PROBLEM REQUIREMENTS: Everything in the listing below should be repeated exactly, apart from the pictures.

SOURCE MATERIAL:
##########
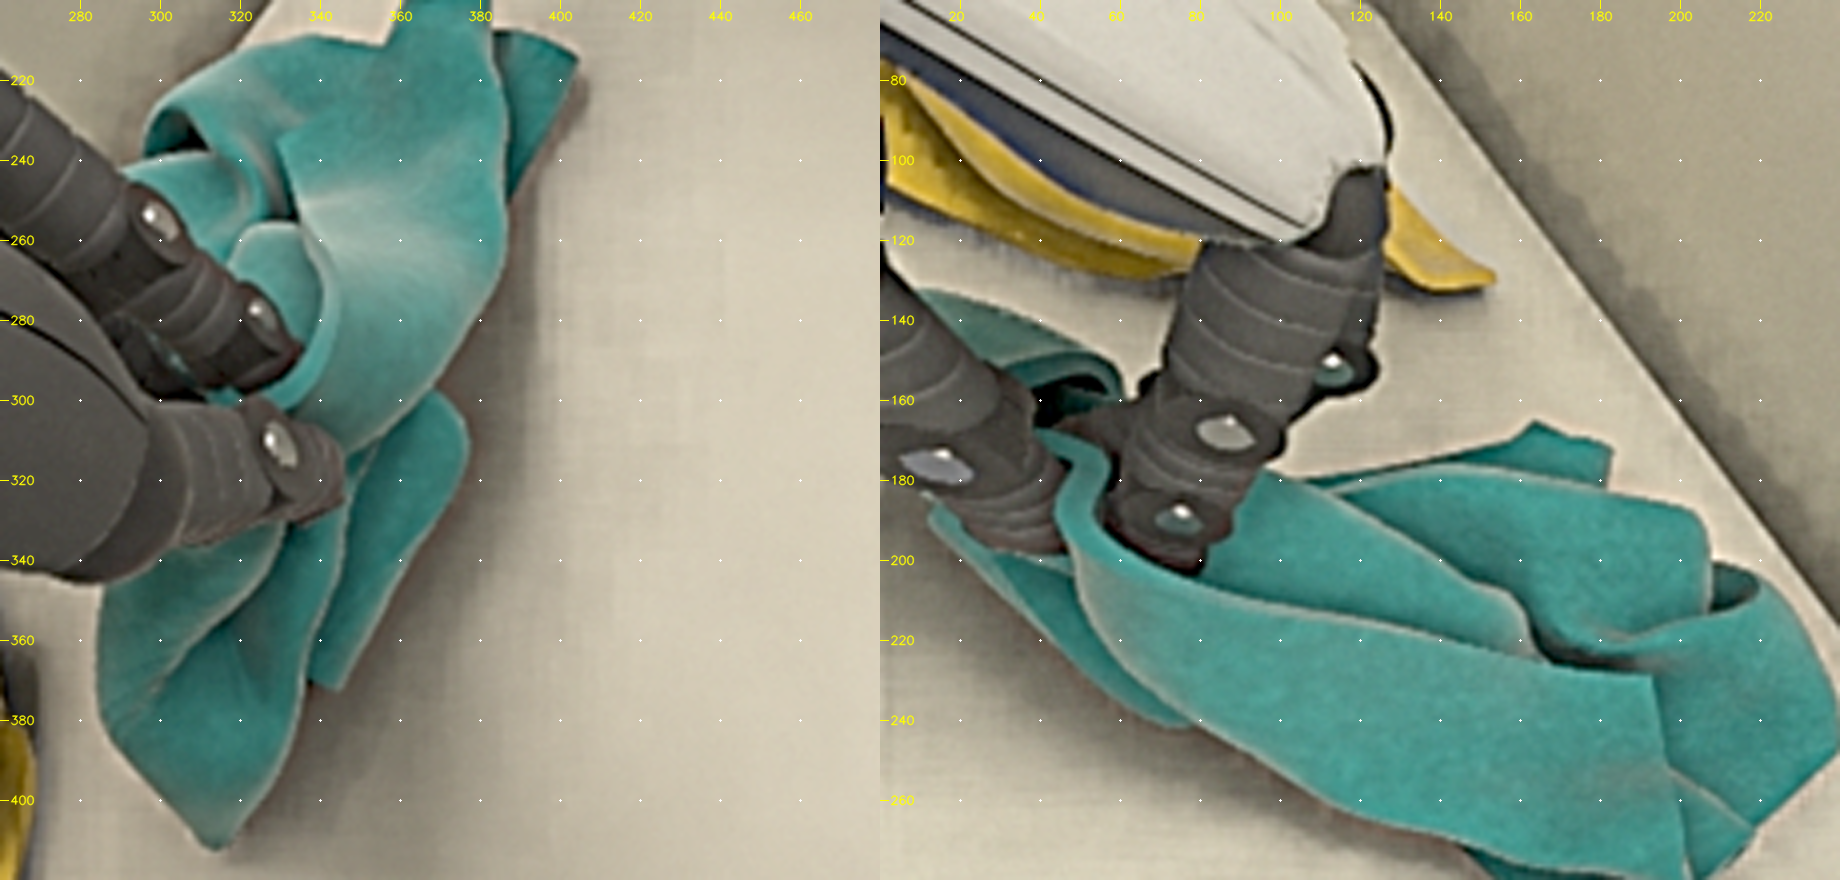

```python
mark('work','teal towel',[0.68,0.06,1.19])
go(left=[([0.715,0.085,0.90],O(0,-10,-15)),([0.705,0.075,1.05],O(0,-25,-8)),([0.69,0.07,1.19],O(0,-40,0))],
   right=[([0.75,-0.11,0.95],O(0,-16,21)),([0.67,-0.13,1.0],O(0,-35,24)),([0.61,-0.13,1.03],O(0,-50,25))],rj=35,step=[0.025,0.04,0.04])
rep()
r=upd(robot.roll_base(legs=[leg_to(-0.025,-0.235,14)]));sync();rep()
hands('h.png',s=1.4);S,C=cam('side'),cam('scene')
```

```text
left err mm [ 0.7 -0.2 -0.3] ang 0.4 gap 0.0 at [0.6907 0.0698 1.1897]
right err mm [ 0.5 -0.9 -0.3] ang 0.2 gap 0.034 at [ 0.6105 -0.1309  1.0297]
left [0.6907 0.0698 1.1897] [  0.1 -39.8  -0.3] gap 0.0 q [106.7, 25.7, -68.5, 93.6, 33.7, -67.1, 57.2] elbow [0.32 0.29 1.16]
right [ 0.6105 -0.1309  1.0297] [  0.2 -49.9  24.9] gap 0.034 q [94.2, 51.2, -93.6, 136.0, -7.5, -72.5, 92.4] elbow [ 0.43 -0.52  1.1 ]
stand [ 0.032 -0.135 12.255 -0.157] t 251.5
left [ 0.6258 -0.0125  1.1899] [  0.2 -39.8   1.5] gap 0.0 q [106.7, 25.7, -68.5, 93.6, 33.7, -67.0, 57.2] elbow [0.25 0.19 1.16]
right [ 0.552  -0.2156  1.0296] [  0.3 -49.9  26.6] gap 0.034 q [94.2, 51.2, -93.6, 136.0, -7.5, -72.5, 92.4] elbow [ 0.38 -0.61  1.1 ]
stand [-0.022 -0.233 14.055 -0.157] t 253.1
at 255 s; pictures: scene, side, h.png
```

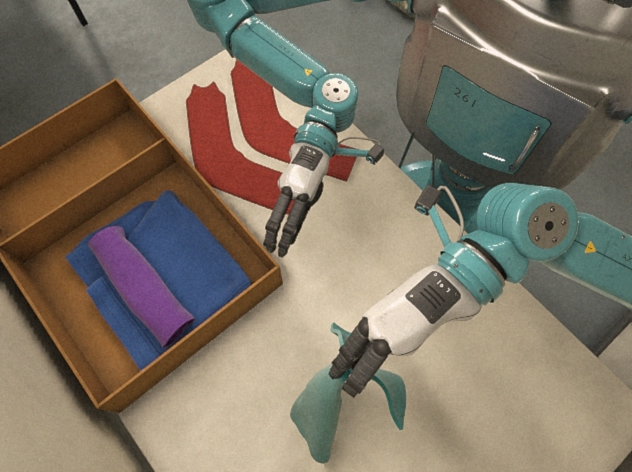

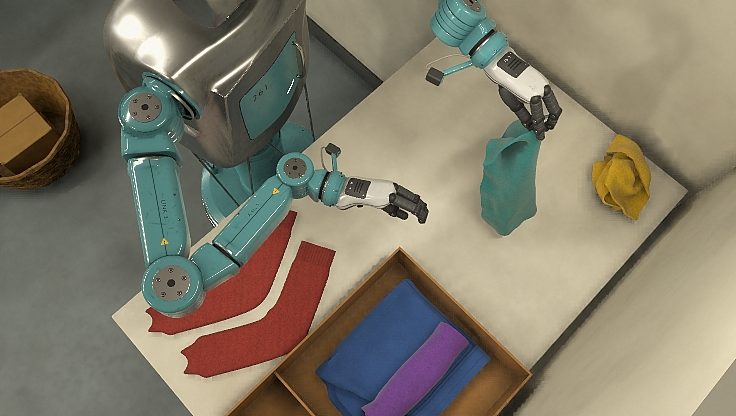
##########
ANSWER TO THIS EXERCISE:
```python
mark('work','teal towel',[0.68,0.06,1.19])
go(left=[([0.715,0.085,0.90],O(0,-10,-15)),([0.705,0.075,1.05],O(0,-25,-8)),([0.69,0.07,1.19],O(0,-40,0))],
   right=[([0.75,-0.11,0.95],O(0,-16,21)),([0.67,-0.13,1.0],O(0,-35,24)),([0.61,-0.13,1.03],O(0,-50,25))],rj=35,step=[0.025,0.04,0.04])
rep()
r=upd(robot.roll_base(legs=[leg_to(-0.025,-0.235,14)]));sync();rep()
hands('h.png',s=1.4);S,C=cam('side'),cam('scene')
```

```text
left err mm [ 0.7 -0.2 -0.3] ang 0.4 gap 0.0 at [0.6907 0.0698 1.1897]
right err mm [ 0.5 -0.9 -0.3] ang 0.2 gap 0.034 at [ 0.6105 -0.1309  1.0297]
left [0.6907 0.0698 1.1897] [  0.1 -39.8  -0.3] gap 0.0 q [106.7, 25.7, -68.5, 93.6, 33.7, -67.1, 57.2] elbow [0.32 0.29 1.16]
right [ 0.6105 -0.1309  1.0297] [  0.2 -49.9  24.9] gap 0.034 q [94.2, 51.2, -93.6, 136.0, -7.5, -72.5, 92.4] elbow [ 0.43 -0.52  1.1 ]
stand [ 0.032 -0.135 12.255 -0.157] t 251.5
left [ 0.6258 -0.0125  1.1899] [  0.2 -39.8   1.5] gap 0.0 q [106.7, 25.7, -68.5, 93.6, 33.7, -67.0, 57.2] elbow [0.25 0.19 1.16]
right [ 0.552  -0.2156  1.0296] [  0.3 -49.9  26.6] gap 0.034 q [94.2, 51.2, -93.6, 136.0, -7.5, -72.5, 92.4] elbow [ 0.38 -0.61  1.1 ]
stand [-0.022 -0.233 14.055 -0.157] t 253.1
at 255 s; pictures: scene, side, h.png
```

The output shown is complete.